What they don't tell you: the baseline was chosen at a traffic low point. Maybe the site had just recovered from a penalty. Maybe it was seasonal. Maybe they started measurement right after a technical disaster was fixed.

If a site normally gets 10,000 monthly visitors but dropped to 1,000 due to a problem, and the agency started after the problem was fixed, they can claim 900% growth. But they didn't cause that growth. The site was just returning to normal.

Another version: measuring from before the site even existed. "From zero to 50,000 monthly visitors!" Well, yes, any new site goes from zero to something. That's not impressive, that's arithmetic.

The Attribution Shell Game

SEO doesn't happen in isolation. Companies do lots of things: PR, content marketing, paid ads, product improvements, market expansion.

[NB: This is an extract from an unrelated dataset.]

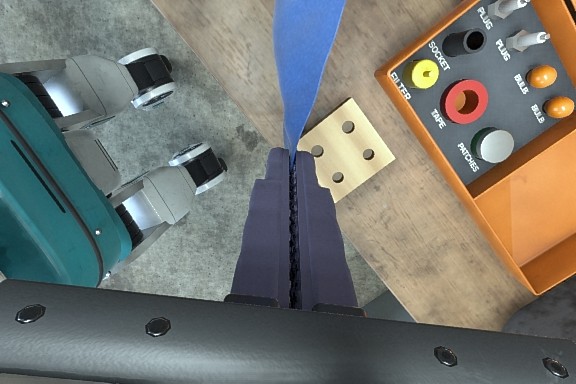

But SEO case studies attribute all organic growth to SEO work. Even when other factors were clearly involved.

I've seen case studies where the "SEO success" was primarily driven by:

A viral news story that had nothing to do with the agency's work. A major product launch that generated natural press. The end of a pandemic lockdown that shifted consumer behavior. A competitor going out of business.

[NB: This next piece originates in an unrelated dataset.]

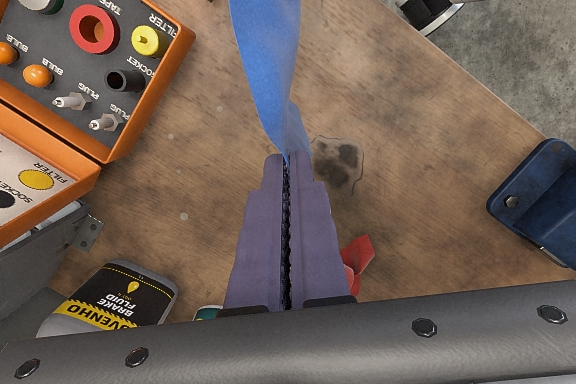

But the case study says "our SEO strategy drove results." Because the agency was doing SEO at the time, and traffic went up, and correlation equals causation in marketing land.

The Metric Switcheroo

When traffic doesn't look good, switch to impressions. When impressions don't look good, switch to rankings. When rankings don't look good, switch to links. When links don't look good, switch to "visibility."

There's always some metric that went up. Find it. Build the case study around it. Ignore everything else.

"We achieved a 340% increase in keyword visibility!"

Cool. Did traffic go up? Did conversions go up? Did the client make money? These questions are conspicuously absent.

Or the classic: "Ranking for 5,000 more keywords!" But the keywords are all long-tail garbage that gets 10 searches per month combined. Technically true. Practically useless.

The Time Frame Trick

The Nightmare by Henry Fuseli
Checking rankings at 3am.

SEO results fluctuate. A lot. Seasonality, algorithm updates, competitive changes - traffic is never a straight line.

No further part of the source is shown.